Jeśli jednak ciocia Donatienne emanowała zmysłowością, to jej córka zachowywała się jak chłodna, czterdziestoletnia guwernantka. Kiedy wysiadła z powozu i rozejrzała się zimno po otoczeniu, z rozczarowaniem pomyślałam, że raczej nie poznamy się bliżej. Mówiąc "bliżej" mam na myśli bliskość jaką wyobrażałam sobie czasami z ciocią Donatienne.

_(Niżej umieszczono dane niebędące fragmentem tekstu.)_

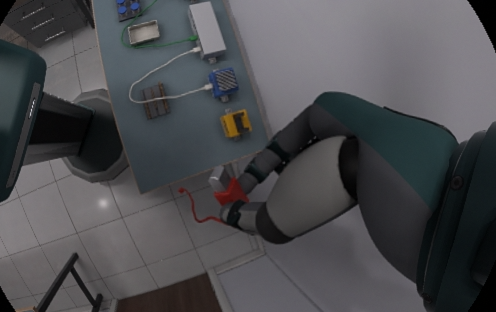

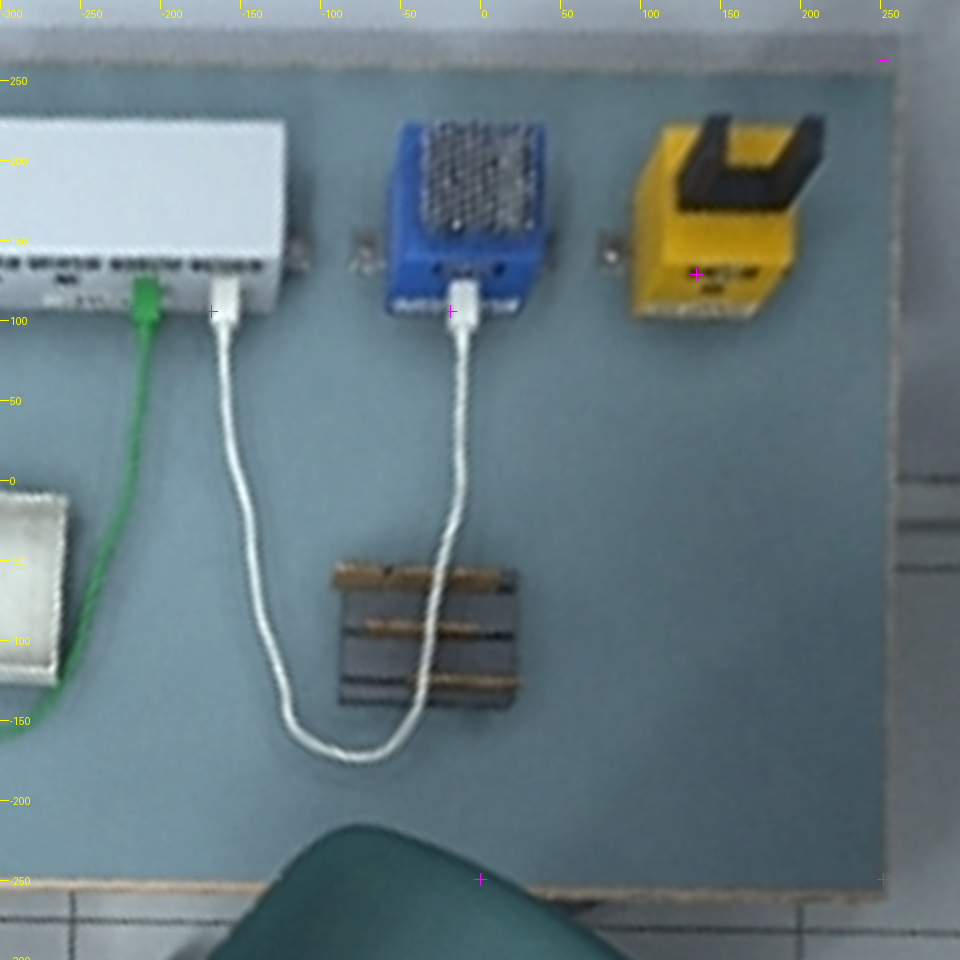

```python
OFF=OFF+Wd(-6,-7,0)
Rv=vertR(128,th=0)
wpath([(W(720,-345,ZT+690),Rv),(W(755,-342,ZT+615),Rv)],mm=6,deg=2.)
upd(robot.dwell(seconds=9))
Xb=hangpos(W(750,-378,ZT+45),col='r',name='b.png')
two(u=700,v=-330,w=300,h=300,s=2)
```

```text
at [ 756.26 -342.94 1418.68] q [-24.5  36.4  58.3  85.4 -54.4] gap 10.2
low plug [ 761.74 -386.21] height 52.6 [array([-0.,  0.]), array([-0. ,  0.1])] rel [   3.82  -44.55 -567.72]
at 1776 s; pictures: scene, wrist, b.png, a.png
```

Moje przeczucia nie myliły mnie (przynajmniej na początku). Eveline wydawała się być niesympatyczną, oziębłą osobą. Pomogłam jej rozpakować się w pokoju gościnnym. Spoglądając na łóżko, delektowałam się myślą, że dziewczę będzie spało na tym samym łóżku, na którym jej matka tak intensywnie zabawiała się ze swoją cipką.
Próbowałam zagaić rozmowę, rzuciłam kilka pytań o życiu w Paryżu, ale zdawkowe odpowiedzi mojej szanownej kuzynki i jej niechętny wzrok, przekonały mnie, ze nie jestem zbyt mile widziana. Wzruszyłam więc ramionami i zostawiłam Eveline samej sobie.

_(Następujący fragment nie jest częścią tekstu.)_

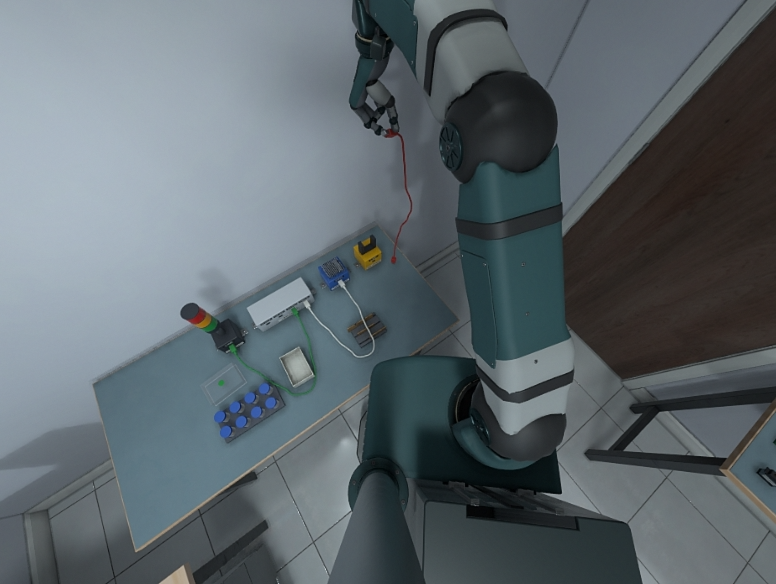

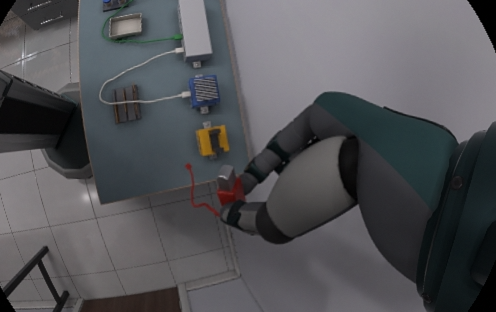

Spotykałyśmy się tylko przy posiłkach. Resztę czasu spędzała wśród książek, albo na długich, samotnych spacerach.
Moje podekscytowanie potencjalną towarzyszką zabaw (nie muszę chyba mówić o jakie zabawy mi chodziło), szybko przerodziło się w rozczarowanie i obojętność. Kuzynka Eveline była po prostu kolejnym nieciekawym członkiem rodziny. Nie zdawałam sobie jeszcze sprawy, jak bardzo się wtedy myliłam.
Mijały dni, tygodnie. Ciągle spotykałam się z moimi młodymi byczkami. Nie mogłam nadziwić się, że moje zainteresowanie rozkoszami ciała nie słabnie, zamiast tego stając się coraz gorętsze i niezaspokojone.
Pewnego dnia, późnego już lata, po miesiącu przedłużającej się wizyty kuzynki, zabawiałam się w lesie z Bastienem i Jeanem. Jak zwykle skryliśmy się w niedużym zagajniku, gdzie bez przeszkód mogliśmy folgować naszym brudnym, młodzieńczym żądzom.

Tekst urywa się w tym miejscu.